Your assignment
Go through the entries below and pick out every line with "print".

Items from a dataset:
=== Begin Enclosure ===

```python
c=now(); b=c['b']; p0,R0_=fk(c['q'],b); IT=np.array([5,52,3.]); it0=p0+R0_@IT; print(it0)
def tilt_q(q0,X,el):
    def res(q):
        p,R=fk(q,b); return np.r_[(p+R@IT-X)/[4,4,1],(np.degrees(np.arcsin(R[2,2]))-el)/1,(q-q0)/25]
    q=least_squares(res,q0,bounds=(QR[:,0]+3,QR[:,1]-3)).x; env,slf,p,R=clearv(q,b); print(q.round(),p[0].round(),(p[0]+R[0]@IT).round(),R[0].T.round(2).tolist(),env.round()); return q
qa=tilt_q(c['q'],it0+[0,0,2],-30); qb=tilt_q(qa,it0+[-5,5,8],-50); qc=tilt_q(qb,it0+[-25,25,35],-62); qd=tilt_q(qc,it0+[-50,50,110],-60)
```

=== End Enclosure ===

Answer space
c=now(); b=c['b']; p0,R0_=fk(c['q'],b); IT=np.array([5,52,3.]); it0=p0+R0_@IT; print(it0)
    q=least_squares(res,q0,bounds=(QR[:,0]+3,QR[:,1]-3)).x; env,slf,p,R=clearv(q,b); print(q.round(),p[0].round(),(p[0]+R[0]@IT).round(),R[0].T.round(2).tolist(),env.round()); return q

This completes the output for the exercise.